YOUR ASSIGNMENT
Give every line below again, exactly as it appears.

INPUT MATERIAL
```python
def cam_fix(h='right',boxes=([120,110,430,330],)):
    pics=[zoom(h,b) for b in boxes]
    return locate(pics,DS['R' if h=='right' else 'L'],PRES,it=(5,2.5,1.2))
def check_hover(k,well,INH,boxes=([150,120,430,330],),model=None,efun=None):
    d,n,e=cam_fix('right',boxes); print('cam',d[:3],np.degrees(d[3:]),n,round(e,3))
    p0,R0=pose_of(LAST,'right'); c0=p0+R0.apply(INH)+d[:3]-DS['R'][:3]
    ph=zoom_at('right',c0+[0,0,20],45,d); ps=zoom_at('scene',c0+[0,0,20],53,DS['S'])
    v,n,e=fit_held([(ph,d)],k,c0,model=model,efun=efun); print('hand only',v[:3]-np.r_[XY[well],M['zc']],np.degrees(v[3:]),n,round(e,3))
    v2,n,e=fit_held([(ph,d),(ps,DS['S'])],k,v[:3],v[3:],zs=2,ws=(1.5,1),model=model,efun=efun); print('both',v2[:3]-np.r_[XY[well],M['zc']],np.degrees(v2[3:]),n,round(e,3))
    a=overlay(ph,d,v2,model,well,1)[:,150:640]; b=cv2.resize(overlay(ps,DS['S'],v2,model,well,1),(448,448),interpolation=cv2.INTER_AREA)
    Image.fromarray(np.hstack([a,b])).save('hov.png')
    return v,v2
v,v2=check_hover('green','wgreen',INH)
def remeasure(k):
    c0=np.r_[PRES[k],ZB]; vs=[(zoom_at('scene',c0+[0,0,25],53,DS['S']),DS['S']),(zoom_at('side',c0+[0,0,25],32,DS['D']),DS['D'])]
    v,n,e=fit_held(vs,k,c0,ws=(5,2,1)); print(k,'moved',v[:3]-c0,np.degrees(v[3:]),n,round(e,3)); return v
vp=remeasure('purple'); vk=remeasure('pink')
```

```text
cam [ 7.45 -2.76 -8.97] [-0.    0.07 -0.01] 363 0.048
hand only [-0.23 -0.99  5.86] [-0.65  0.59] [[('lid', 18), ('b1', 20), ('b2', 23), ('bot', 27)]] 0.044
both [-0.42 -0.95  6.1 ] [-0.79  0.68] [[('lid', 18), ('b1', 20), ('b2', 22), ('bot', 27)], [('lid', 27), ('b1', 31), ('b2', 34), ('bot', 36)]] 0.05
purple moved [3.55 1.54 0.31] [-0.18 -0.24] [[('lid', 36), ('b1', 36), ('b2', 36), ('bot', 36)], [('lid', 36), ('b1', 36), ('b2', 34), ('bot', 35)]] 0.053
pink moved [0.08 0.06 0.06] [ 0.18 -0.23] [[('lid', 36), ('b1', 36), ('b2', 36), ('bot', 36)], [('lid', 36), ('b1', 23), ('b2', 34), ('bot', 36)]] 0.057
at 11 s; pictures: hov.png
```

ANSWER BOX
```python
def cam_fix(h='right',boxes=([120,110,430,330],)):
    pics=[zoom(h,b) for b in boxes]
    return locate(pics,DS['R' if h=='right' else 'L'],PRES,it=(5,2.5,1.2))
def check_hover(k,well,INH,boxes=([150,120,430,330],),model=None,efun=None):
    d,n,e=cam_fix('right',boxes); print('cam',d[:3],np.degrees(d[3:]),n,round(e,3))
    p0,R0=pose_of(LAST,'right'); c0=p0+R0.apply(INH)+d[:3]-DS['R'][:3]
    ph=zoom_at('right',c0+[0,0,20],45,d); ps=zoom_at('scene',c0+[0,0,20],53,DS['S'])
    v,n,e=fit_held([(ph,d)],k,c0,model=model,efun=efun); print('hand only',v[:3]-np.r_[XY[well],M['zc']],np.degrees(v[3:]),n,round(e,3))
    v2,n,e=fit_held([(ph,d),(ps,DS['S'])],k,v[:3],v[3:],zs=2,ws=(1.5,1),model=model,efun=efun); print('both',v2[:3]-np.r_[XY[well],M['zc']],np.degrees(v2[3:]),n,round(e,3))
    a=overlay(ph,d,v2,model,well,1)[:,150:640]; b=cv2.resize(overlay(ps,DS['S'],v2,model,well,1),(448,448),interpolation=cv2.INTER_AREA)
    Image.fromarray(np.hstack([a,b])).save('hov.png')
    return v,v2
v,v2=check_hover('green','wgreen',INH)
def remeasure(k):
    c0=np.r_[PRES[k],ZB]; vs=[(zoom_at('scene',c0+[0,0,25],53,DS['S']),DS['S']),(zoom_at('side',c0+[0,0,25],32,DS['D']),DS['D'])]
    v,n,e=fit_held(vs,k,c0,ws=(5,2,1)); print(k,'moved',v[:3]-c0,np.degrees(v[3:]),n,round(e,3)); return v
vp=remeasure('purple'); vk=remeasure('pink')
```

```text
cam [ 7.45 -2.76 -8.97] [-0.    0.07 -0.01] 363 0.048
hand only [-0.23 -0.99  5.86] [-0.65  0.59] [[('lid', 18), ('b1', 20), ('b2', 23), ('bot', 27)]] 0.044
both [-0.42 -0.95  6.1 ] [-0.79  0.68] [[('lid', 18), ('b1', 20), ('b2', 22), ('bot', 27)], [('lid', 27), ('b1', 31), ('b2', 34), ('bot', 36)]] 0.05
purple moved [3.55 1.54 0.31] [-0.18 -0.24] [[('lid', 36), ('b1', 36), ('b2', 36), ('bot', 36)], [('lid', 36), ('b1', 36), ('b2', 34), ('bot', 35)]] 0.053
pink moved [0.08 0.06 0.06] [ 0.18 -0.23] [[('lid', 36), ('b1', 36), ('b2', 36), ('bot', 36)], [('lid', 36), ('b1', 23), ('b2', 34), ('bot', 36)]] 0.057
at 11 s; pictures: hov.png
```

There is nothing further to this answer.